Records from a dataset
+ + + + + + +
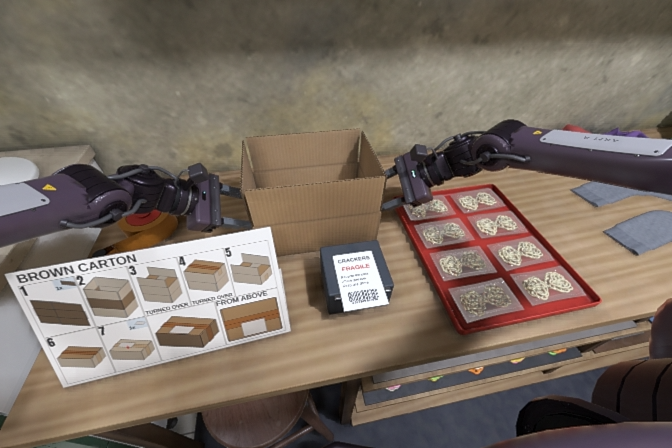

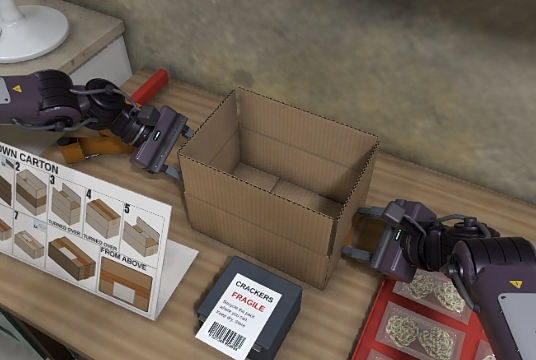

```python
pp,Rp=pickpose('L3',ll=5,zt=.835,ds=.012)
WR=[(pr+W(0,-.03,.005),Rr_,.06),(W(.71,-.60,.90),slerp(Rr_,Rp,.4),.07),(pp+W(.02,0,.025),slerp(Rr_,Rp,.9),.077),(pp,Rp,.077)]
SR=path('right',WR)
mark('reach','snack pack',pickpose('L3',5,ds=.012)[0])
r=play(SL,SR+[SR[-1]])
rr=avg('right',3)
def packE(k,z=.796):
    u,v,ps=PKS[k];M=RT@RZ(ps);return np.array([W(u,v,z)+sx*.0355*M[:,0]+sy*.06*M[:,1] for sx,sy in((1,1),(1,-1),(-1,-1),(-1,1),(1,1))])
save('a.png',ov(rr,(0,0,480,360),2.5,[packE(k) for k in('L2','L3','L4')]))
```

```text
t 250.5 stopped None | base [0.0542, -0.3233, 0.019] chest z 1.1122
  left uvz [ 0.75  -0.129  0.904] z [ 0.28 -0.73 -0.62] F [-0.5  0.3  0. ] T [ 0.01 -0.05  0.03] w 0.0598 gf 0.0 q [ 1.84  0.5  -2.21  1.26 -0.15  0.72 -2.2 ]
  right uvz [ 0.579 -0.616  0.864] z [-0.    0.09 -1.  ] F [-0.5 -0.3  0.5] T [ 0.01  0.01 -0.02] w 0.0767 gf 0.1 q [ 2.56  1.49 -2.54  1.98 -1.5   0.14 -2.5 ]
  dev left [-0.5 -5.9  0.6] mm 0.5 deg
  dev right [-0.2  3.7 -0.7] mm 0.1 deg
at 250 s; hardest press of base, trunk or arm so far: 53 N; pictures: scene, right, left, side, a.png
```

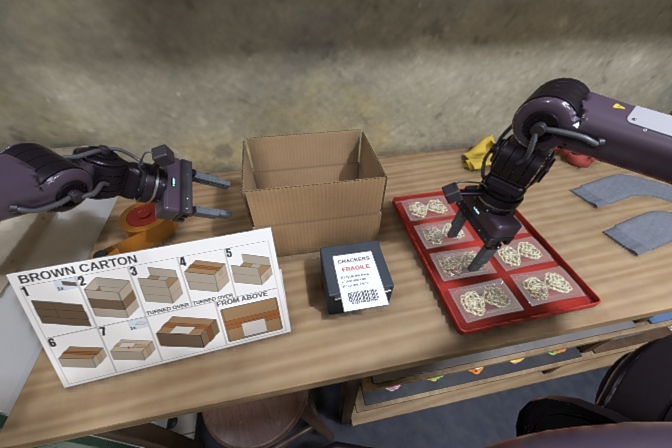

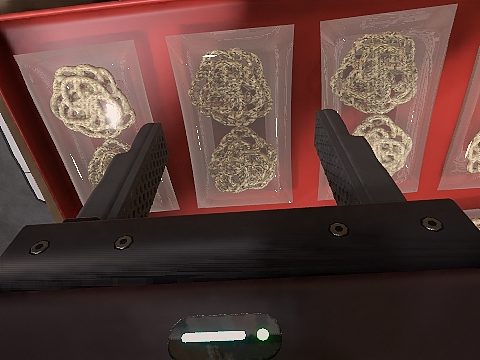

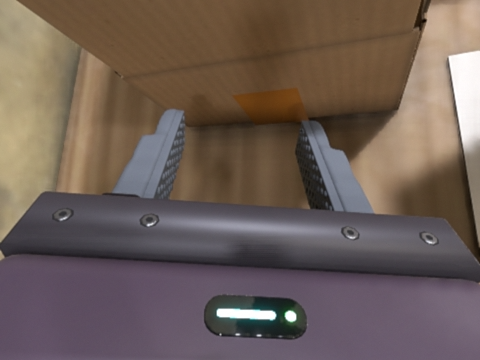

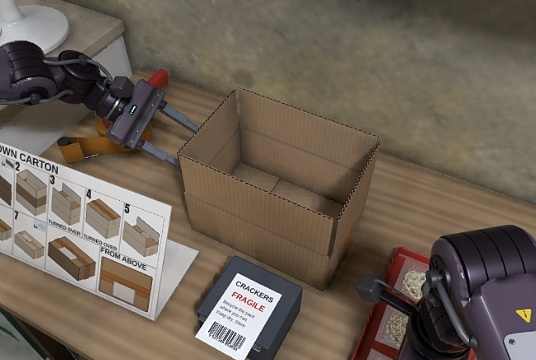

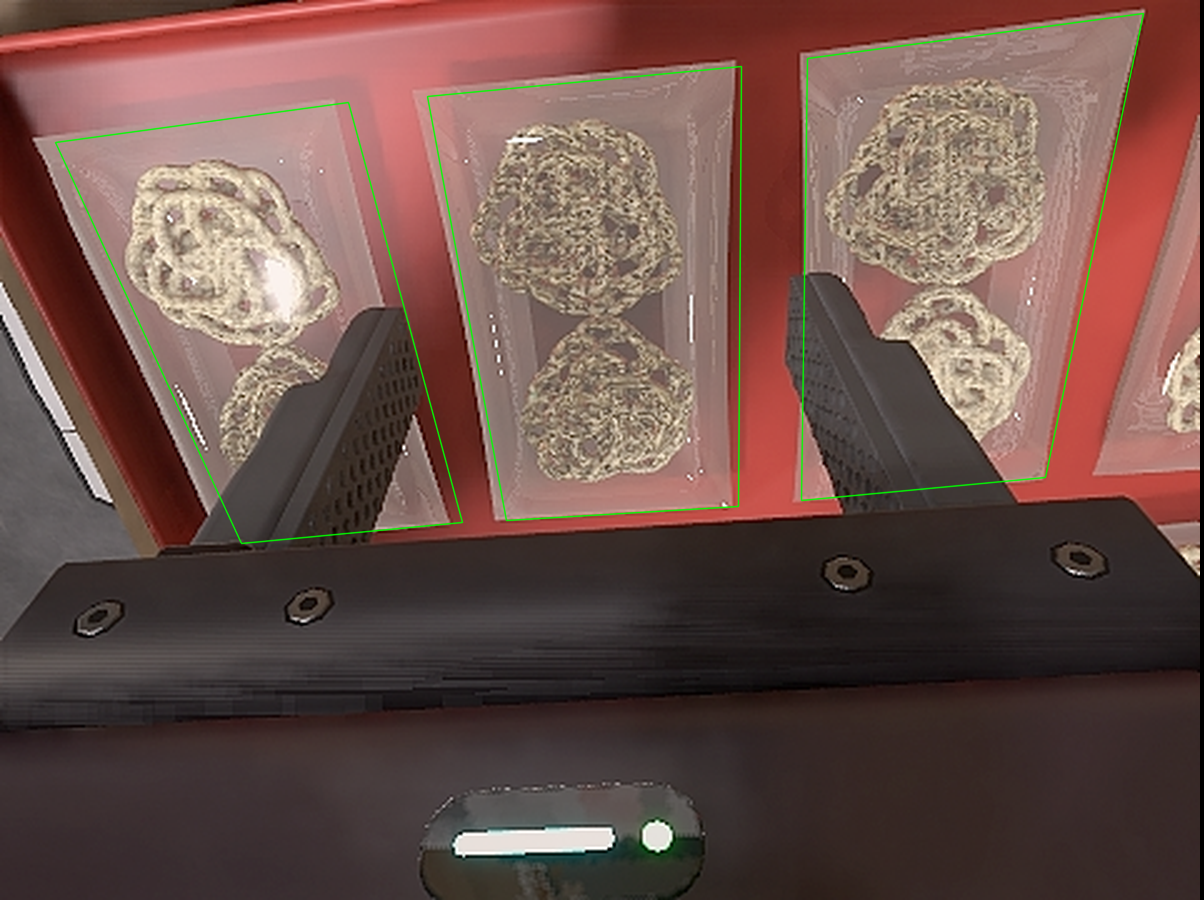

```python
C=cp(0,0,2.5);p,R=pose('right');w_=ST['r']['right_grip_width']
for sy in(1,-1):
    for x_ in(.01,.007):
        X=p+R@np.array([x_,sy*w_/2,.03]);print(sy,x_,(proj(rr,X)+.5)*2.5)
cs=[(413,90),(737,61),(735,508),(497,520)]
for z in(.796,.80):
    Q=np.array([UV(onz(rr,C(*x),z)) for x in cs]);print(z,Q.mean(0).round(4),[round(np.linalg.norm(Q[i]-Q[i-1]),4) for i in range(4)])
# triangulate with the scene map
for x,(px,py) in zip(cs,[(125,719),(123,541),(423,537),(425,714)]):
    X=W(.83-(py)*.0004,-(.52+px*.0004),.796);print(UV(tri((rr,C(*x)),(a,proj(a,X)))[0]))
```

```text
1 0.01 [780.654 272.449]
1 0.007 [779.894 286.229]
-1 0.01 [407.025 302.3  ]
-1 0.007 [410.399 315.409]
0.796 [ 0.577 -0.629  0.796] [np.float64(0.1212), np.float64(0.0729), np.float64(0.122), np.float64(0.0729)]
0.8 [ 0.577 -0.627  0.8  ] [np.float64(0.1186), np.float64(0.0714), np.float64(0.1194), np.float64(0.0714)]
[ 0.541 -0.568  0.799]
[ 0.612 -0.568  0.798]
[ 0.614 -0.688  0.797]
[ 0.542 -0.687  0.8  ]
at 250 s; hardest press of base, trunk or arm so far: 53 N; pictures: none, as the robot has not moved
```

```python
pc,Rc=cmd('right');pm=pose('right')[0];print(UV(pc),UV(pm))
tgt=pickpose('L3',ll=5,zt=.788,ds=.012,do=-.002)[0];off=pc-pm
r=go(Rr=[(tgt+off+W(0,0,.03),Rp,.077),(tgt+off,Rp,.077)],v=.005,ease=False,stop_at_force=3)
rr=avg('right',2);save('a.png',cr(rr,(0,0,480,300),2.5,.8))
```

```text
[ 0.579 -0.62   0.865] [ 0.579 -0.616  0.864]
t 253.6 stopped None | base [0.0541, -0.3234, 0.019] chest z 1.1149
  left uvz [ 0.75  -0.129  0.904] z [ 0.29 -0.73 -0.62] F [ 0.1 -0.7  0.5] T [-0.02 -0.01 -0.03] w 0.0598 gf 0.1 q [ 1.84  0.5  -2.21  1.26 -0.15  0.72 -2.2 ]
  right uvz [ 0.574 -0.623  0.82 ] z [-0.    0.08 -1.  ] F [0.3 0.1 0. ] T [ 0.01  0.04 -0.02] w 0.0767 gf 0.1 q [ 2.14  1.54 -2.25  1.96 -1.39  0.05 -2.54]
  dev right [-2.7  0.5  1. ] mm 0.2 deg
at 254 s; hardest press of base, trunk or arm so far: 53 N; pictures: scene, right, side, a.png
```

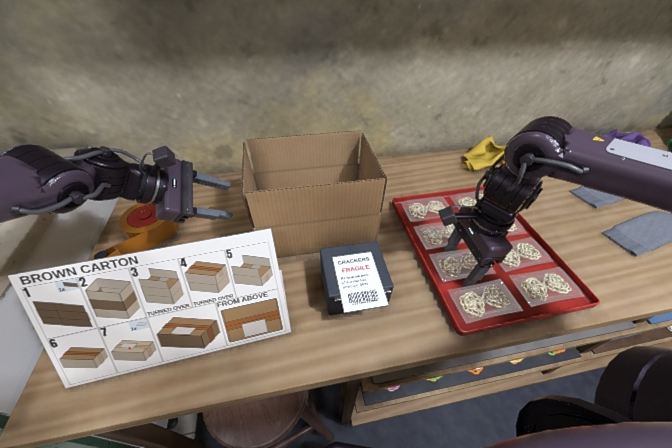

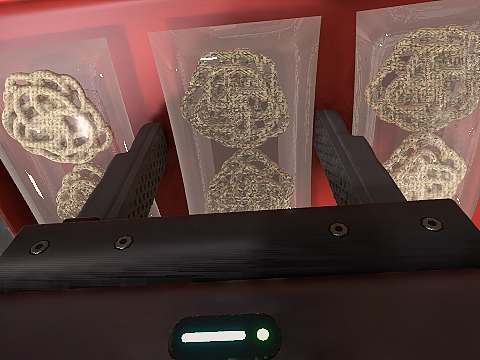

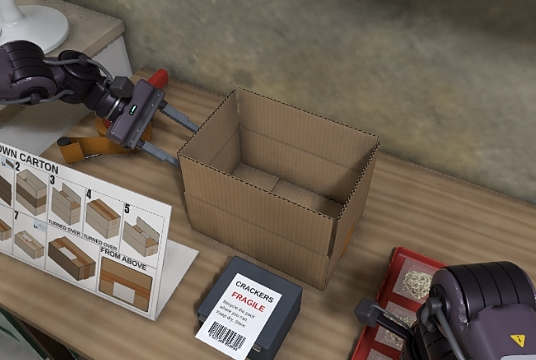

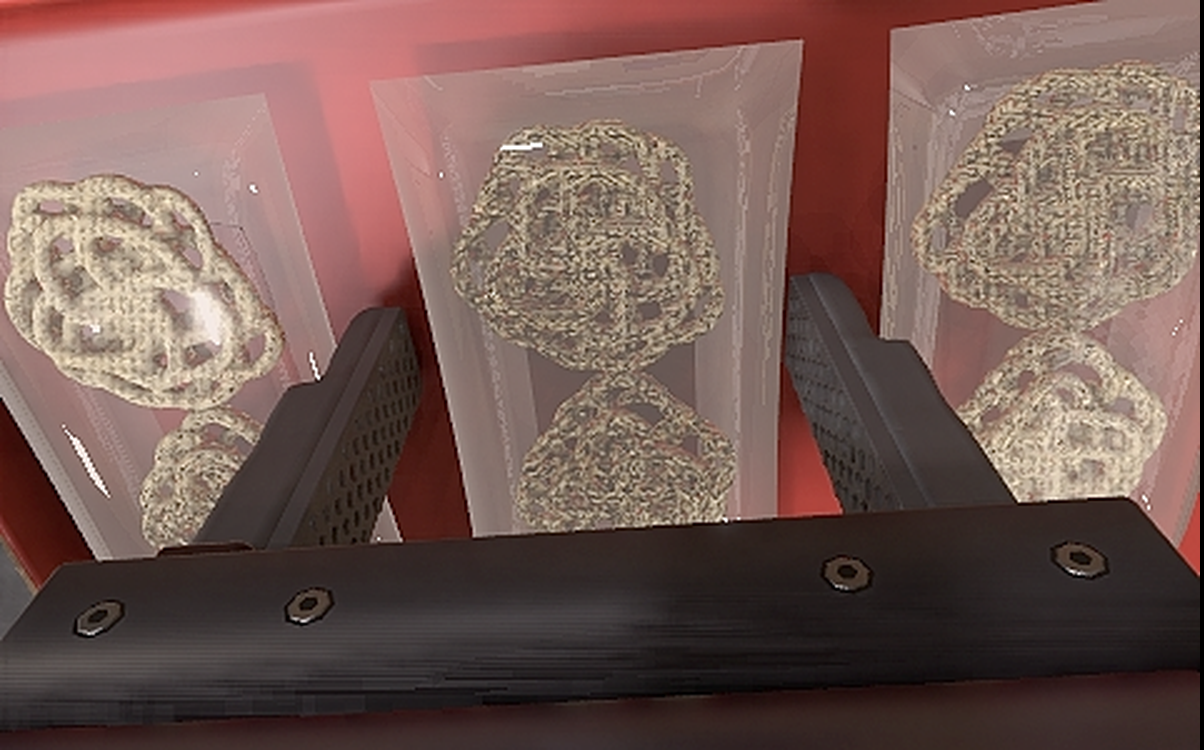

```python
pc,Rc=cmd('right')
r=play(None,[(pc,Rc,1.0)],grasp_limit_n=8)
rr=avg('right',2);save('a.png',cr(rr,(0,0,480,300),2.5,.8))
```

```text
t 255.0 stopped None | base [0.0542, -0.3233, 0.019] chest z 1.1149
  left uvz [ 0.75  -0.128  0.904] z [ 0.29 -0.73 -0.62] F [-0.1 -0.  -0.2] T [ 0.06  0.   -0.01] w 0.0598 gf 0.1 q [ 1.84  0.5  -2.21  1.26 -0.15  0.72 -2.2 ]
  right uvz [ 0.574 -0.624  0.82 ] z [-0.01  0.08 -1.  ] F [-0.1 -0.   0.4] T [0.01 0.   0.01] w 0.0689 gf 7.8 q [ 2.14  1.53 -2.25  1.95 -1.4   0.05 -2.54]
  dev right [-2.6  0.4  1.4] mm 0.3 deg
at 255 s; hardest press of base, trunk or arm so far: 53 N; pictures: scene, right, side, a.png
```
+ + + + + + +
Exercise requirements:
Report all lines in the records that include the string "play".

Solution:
r=play(SL,SR+[SR[-1]])
r=play(None,[(pc,Rc,1.0)],grasp_limit_n=8)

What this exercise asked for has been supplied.